Hi, my name is Praveena.
For as long as I can remember, I wanted to be a pediatrician. It just made sense. I loved babies—they were tiny, fragile, and perfect. I had a knack for calming them down, even when they were at their fussiest. During my training, I became the go-to person for all the tough jobs. Setting difficult IV lines? No problem. Handling the most distressed newborns? I was on it. Everyone assumed I’d end up in pediatrics, and honestly, I thought so too.
Then I became a mother—and everything changed.
When I held my baby for the first time, it felt like my heart cracked open. I’d been around so many babies before, but this was different. This was my baby. The love I felt was overwhelming, but so was the fear. Suddenly, I saw all the things that could go wrong, all the tiny ways the world felt unsafe.
At first, I thought it was just a new-mom phase. I told myself, “Give it time, you’ll get back to your old self.” But as the months passed, I realized I was different now. I started avoiding shifts where I’d have to work with babies. When I couldn’t avoid them, I’d hesitate—something I never used to do. My hands felt shaky when I was setting IV lines, and I couldn’t stop second-guessing myself. I kept thinking, What if I mess this up? What if I hurt them?
As a doctor, I was great with kids in the moments I had with them. I’d reassure them when they were scared, tell them a quick story to distract them, and somehow get the job done, whether it was setting a line or stitching a wound. But as a parent, it’s not just about those moments. It’s every single day. Every tear, every worry, every need—I had to be there and face it, no matter how tired or unsure I felt. There was no clocking out, no handing over care to someone else.

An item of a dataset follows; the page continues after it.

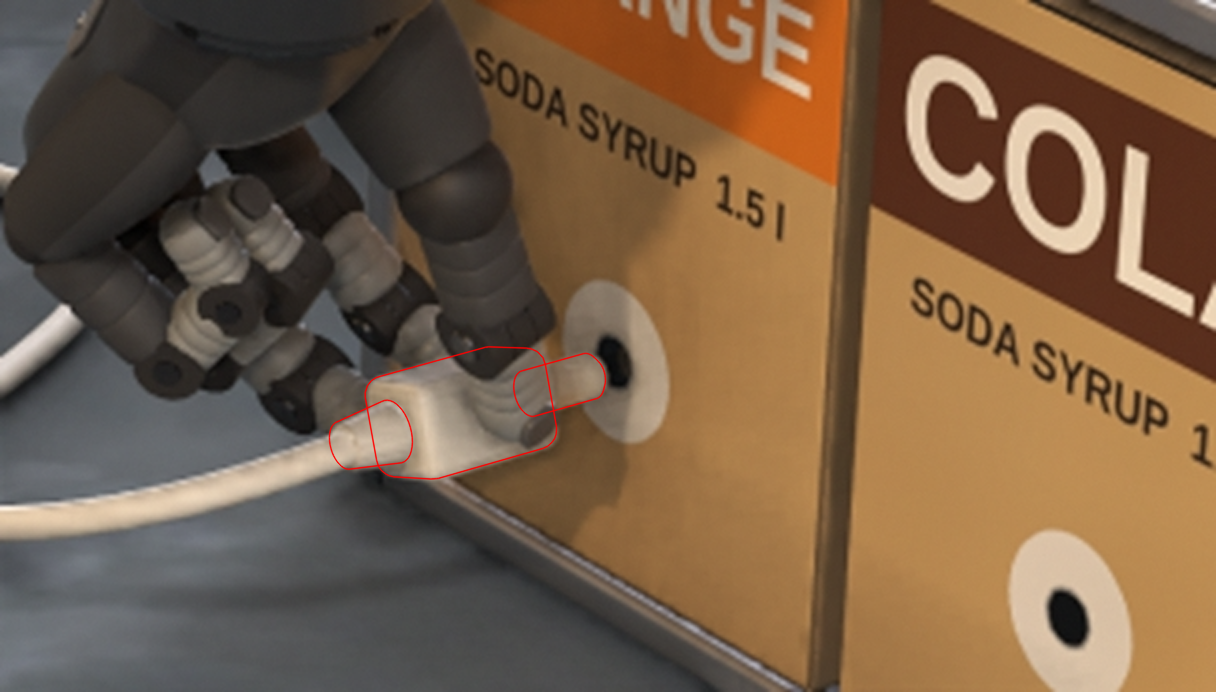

For a while, I didn’t tell anyone. I was afraid of what people might think. How could I, a doctor, admit that I was scared of babies? It felt ridiculous, even to me.
One night, after a particularly hard day, I was scrolling through my phone while rocking my baby to sleep. I stumbled across a Reddit group for healthcare workers who were also parents. Honestly, I don’t even know what I was looking for—maybe reassurance, maybe just a sign that I wasn’t losing my mind. And there it was. Post after post from doctors and nurses sharing stories that sounded exactly like mine. They talked about how becoming parents had made them see things differently, how it sometimes made them more cautious, even scared. I wasn’t the only one.
Reading their stories felt like a lifeline. For the first time, I didn’t feel so isolated. I even worked up the courage to share my own story, and the responses were so kind and supportive. People told me they’d felt the same way, that it was okay to feel this way. It was the validation I didn’t realize I needed.
Becoming a mom changed me in ways I never expected. It made me softer, more empathetic—but also more vulnerable. And while I still miss the fearless doctor I used to be, I’m learning to embrace this new version of myself. It’s not better or worse—it’s just different. And that’s okay.
Have you experienced a life-changing moment that reshaped your perspective?